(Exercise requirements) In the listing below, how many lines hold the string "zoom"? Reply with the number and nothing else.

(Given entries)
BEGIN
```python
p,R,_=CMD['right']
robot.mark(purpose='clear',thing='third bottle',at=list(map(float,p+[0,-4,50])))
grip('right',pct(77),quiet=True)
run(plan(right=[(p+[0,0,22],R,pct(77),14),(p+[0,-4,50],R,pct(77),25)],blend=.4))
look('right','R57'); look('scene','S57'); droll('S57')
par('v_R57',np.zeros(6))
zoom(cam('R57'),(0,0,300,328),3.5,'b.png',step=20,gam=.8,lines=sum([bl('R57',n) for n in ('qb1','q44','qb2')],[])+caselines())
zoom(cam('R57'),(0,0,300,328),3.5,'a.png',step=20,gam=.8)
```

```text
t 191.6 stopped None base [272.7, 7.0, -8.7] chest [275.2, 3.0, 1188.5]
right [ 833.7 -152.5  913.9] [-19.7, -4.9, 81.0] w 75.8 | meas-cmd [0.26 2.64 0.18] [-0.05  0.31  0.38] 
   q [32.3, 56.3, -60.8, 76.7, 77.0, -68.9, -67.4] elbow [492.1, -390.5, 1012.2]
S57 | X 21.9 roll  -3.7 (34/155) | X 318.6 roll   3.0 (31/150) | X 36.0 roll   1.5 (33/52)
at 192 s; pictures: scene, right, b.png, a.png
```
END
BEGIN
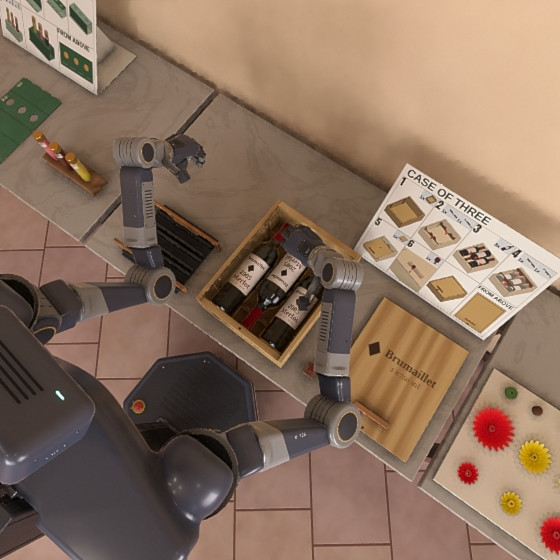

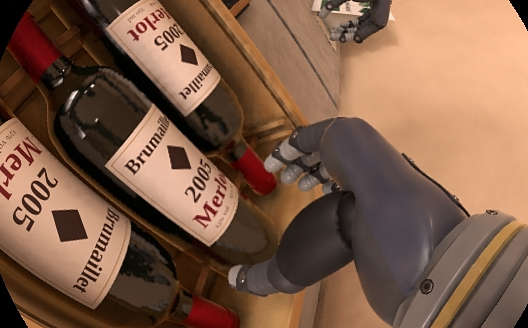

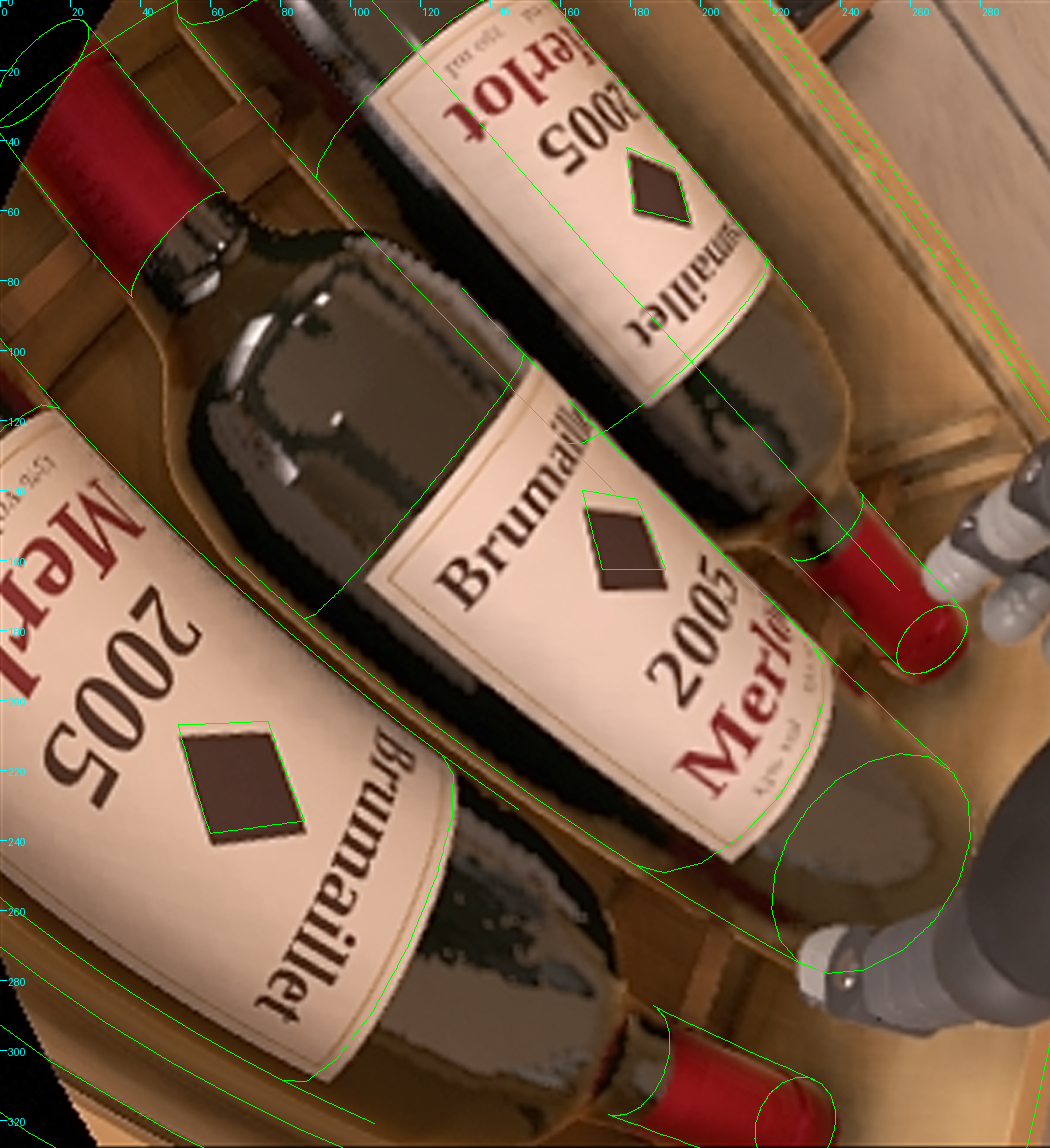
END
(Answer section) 2